Actually we modified all the tables because of the FDR procedure was made in Perseus, however it was not reflected in final tables. Now all q-values were included in the tables. Also, the text was modified (lines 194-195): All experiments were conducted in three independent biological repeats. Two-sample t-test with permutation-based FDR 5% was applied to search for significantly changing proteins in Perseus.

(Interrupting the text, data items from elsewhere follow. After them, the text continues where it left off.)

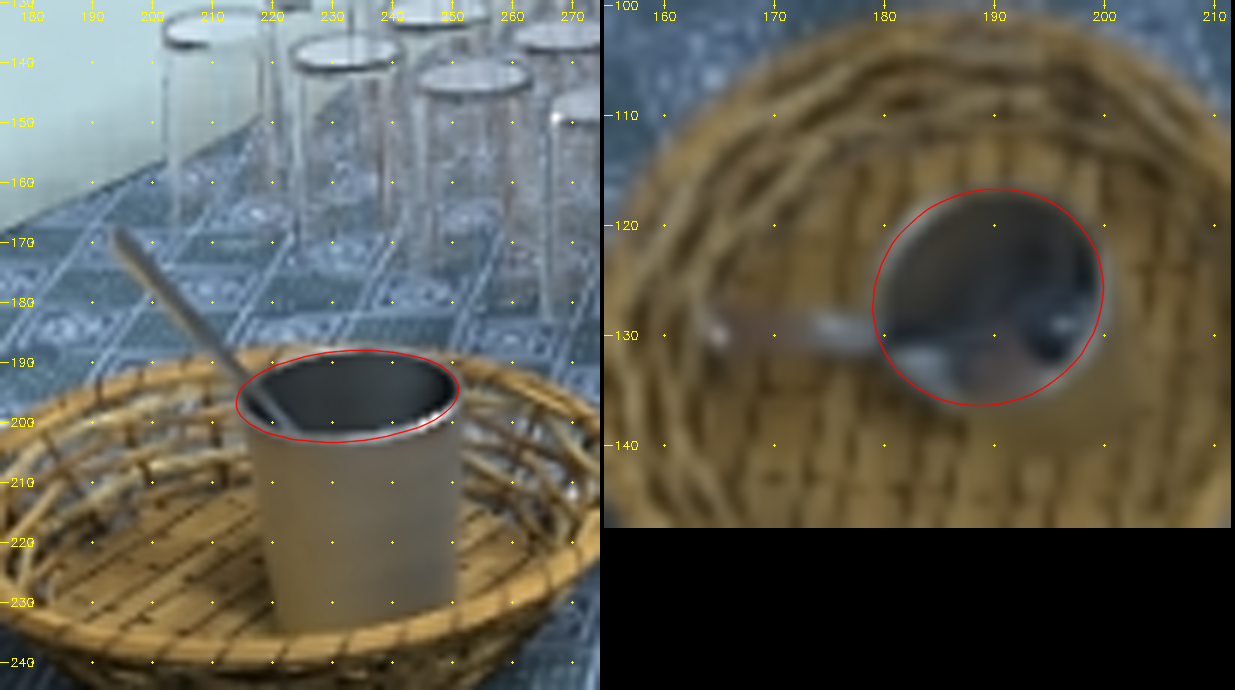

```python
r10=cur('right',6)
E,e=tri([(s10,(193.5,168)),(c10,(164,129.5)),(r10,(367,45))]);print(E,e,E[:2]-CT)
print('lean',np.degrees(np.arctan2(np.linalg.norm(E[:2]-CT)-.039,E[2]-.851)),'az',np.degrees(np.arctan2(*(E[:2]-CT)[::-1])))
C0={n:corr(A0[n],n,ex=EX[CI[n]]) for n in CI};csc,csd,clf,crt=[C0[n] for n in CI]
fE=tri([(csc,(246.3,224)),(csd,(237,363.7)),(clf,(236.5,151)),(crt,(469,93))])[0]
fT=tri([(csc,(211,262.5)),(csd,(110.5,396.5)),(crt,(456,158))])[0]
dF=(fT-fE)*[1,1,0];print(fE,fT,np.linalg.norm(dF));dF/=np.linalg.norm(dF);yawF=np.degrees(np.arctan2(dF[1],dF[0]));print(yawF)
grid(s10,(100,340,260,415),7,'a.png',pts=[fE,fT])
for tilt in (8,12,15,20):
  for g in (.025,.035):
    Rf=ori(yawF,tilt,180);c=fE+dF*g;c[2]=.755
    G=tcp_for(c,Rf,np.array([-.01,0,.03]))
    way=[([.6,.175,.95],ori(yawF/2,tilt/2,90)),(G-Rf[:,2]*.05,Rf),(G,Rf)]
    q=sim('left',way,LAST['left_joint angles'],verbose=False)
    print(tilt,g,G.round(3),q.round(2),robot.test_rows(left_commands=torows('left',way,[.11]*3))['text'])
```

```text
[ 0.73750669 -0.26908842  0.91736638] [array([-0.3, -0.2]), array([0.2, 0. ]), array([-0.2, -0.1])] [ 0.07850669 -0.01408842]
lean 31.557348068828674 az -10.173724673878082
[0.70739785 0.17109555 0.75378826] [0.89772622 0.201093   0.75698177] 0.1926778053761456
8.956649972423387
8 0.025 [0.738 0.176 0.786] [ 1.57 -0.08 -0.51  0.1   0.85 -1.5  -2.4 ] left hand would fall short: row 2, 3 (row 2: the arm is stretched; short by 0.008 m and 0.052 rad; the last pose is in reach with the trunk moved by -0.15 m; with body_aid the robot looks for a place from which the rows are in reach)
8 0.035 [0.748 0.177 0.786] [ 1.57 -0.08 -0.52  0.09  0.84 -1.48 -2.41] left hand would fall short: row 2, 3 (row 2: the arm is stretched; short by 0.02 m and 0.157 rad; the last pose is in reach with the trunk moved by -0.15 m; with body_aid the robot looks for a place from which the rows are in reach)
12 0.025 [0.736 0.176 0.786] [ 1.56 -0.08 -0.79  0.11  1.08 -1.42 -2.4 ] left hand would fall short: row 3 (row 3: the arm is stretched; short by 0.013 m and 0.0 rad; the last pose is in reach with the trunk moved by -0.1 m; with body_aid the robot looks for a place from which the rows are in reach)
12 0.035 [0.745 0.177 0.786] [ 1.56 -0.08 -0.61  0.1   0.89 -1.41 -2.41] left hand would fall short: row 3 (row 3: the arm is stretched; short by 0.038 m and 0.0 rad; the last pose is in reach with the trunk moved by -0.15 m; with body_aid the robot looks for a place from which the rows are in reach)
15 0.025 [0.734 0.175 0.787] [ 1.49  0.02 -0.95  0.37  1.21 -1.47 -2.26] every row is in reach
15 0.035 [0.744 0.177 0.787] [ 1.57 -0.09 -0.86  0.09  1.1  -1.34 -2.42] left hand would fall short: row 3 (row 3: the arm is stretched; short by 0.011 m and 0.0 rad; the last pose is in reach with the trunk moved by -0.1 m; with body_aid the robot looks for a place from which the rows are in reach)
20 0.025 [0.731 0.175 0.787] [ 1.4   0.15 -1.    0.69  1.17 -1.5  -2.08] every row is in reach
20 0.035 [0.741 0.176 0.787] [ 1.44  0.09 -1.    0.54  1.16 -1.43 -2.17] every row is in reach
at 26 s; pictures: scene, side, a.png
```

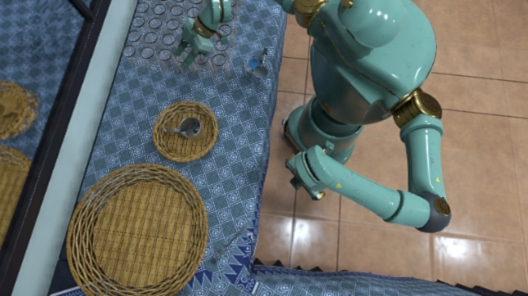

Table 1 and 2: please provide the statistical ttest (adjusted p-values) results to demonstrate the significance of the corresponding protein regulation. Also in the supplemental tables, a few more information needs to be added to the quantified proteins, like number of peptides used for quantification, p-value, q-value (p-value corrected for multiple testing) and the Andromeda score. This is the minimum to be able to judge the quality of the data. Along these lines, usually, all identified and quantified proteins are shown in proteomics studies in combination with the corresponding protein properties above. This offers a holistic overview of the data and is needed here as well to judge the quality of the data. Just providing a list of proteins with ratios is not enough.

Answer

Thank you, we changed all the tables except the table S1 and the table S12. In these tables there were only so called unique proteins, and no quantitative measurements were provided.

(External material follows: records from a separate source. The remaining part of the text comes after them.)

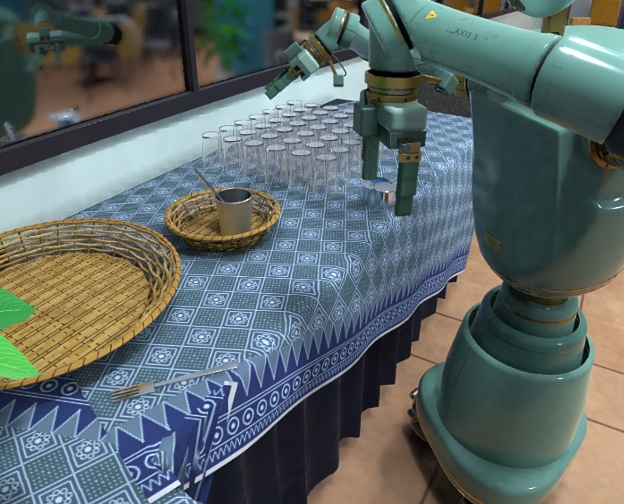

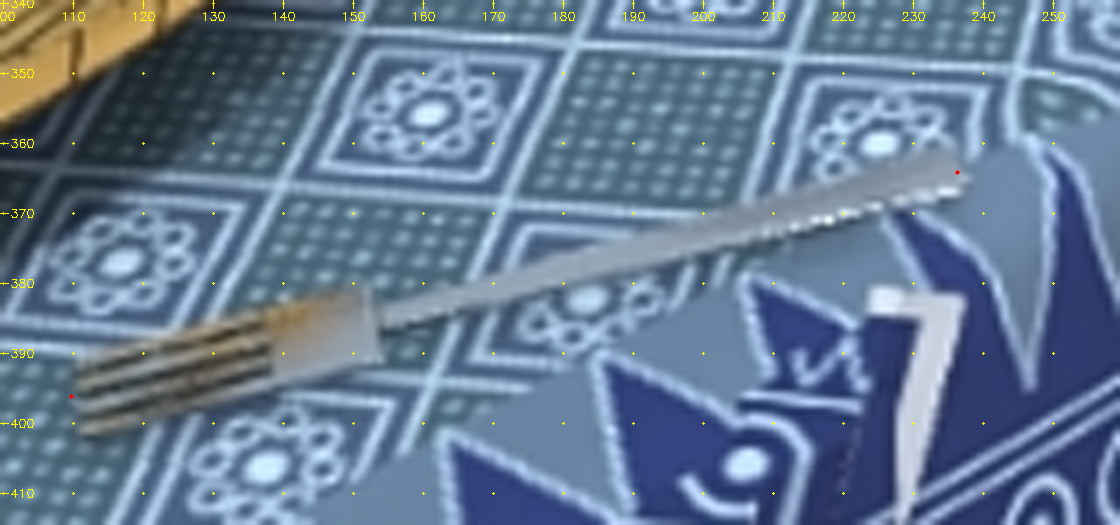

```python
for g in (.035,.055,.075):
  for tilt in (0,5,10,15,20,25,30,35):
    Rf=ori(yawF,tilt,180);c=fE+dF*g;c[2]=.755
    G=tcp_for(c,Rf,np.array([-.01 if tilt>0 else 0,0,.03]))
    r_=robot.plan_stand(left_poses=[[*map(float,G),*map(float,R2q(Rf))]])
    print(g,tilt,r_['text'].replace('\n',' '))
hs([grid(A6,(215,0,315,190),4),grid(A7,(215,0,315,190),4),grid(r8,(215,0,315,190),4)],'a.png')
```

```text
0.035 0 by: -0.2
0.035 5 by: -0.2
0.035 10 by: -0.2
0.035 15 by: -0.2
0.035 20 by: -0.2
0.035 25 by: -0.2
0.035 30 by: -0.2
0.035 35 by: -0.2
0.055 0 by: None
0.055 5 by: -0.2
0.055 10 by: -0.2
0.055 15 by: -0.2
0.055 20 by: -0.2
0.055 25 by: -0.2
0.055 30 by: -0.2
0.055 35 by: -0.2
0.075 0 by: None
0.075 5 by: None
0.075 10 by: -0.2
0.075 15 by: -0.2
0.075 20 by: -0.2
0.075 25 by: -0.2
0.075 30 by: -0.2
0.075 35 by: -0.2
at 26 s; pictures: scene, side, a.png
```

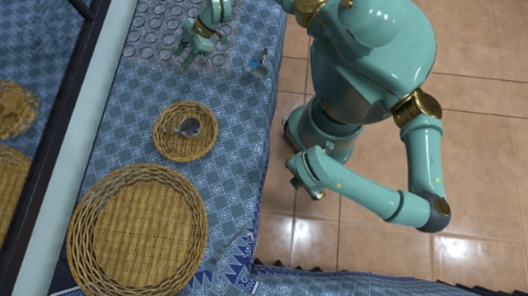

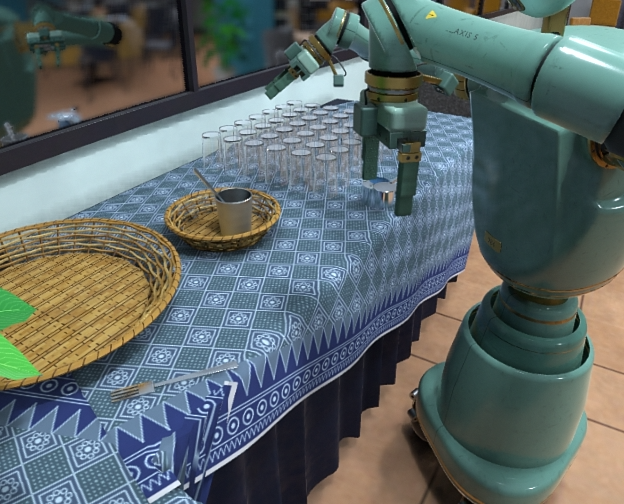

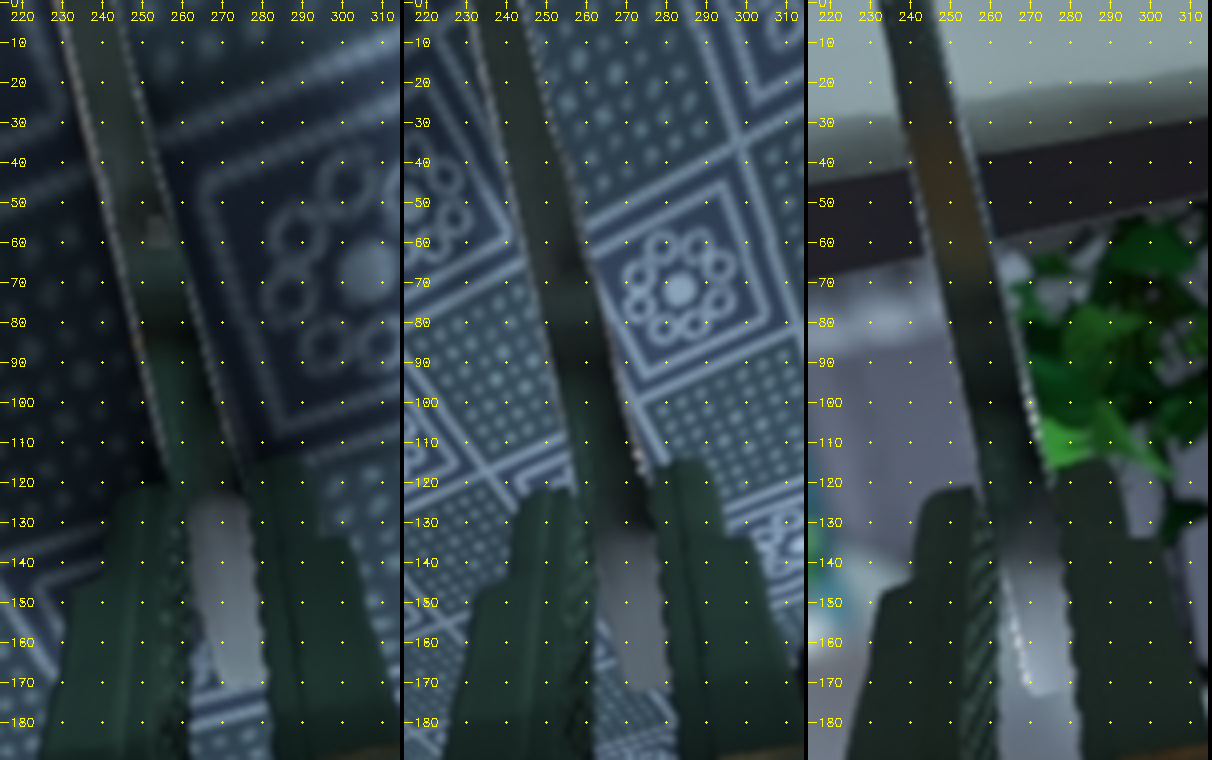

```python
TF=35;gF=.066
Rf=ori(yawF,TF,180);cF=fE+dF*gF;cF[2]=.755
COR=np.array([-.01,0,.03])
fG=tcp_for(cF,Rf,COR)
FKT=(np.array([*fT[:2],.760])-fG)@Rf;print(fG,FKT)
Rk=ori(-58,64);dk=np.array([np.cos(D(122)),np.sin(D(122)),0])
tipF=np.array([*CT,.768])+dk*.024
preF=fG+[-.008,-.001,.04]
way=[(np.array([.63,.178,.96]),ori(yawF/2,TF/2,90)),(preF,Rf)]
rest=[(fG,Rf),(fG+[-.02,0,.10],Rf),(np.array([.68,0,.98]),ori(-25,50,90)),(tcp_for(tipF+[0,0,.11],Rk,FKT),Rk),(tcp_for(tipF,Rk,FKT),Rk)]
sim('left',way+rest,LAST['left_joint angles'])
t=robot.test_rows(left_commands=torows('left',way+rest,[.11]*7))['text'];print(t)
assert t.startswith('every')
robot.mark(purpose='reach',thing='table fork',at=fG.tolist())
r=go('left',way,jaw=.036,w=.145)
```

Supplemental Tables 6: How is a ratio of 0 for Protein A0A6N4FDS1 possible? And how can a ratio of 1.05 for protein A0A5F0I7C0 pass the fdr of 5% and be significant? In our hands changes below 20% are very difficult to detect by LC-MS and here it is only 5%?

Answer

Actually, the 0.00 is a result of cell formatting in EXCEL, where only 2 decimal places were enabled for the column “fold change”. We fixed it and now for the A0A5F0I7C0 protein it means 0.00031. Hence, this protein was in 3225.8 times higher concentration in epinephrine-treated biofilms than in epinephrine-treated planktonic cultures.

Concerning the low (5%) FDR – this is a good question because the biological processes underlying such a little shift are unclear. However, we can be sure that we provided three fully independent biological repeats for each sample, and these even so little differences are really statistically reproducible. Because there were lots of proteins with same and higher percentage and they did not passed the FDR.

Author Response File: Author Response.docx

Round 2

Reviewer 3 Report

The authors have addressed all comments satisfactorily and the manuscript is now considerably improved and ready for publication.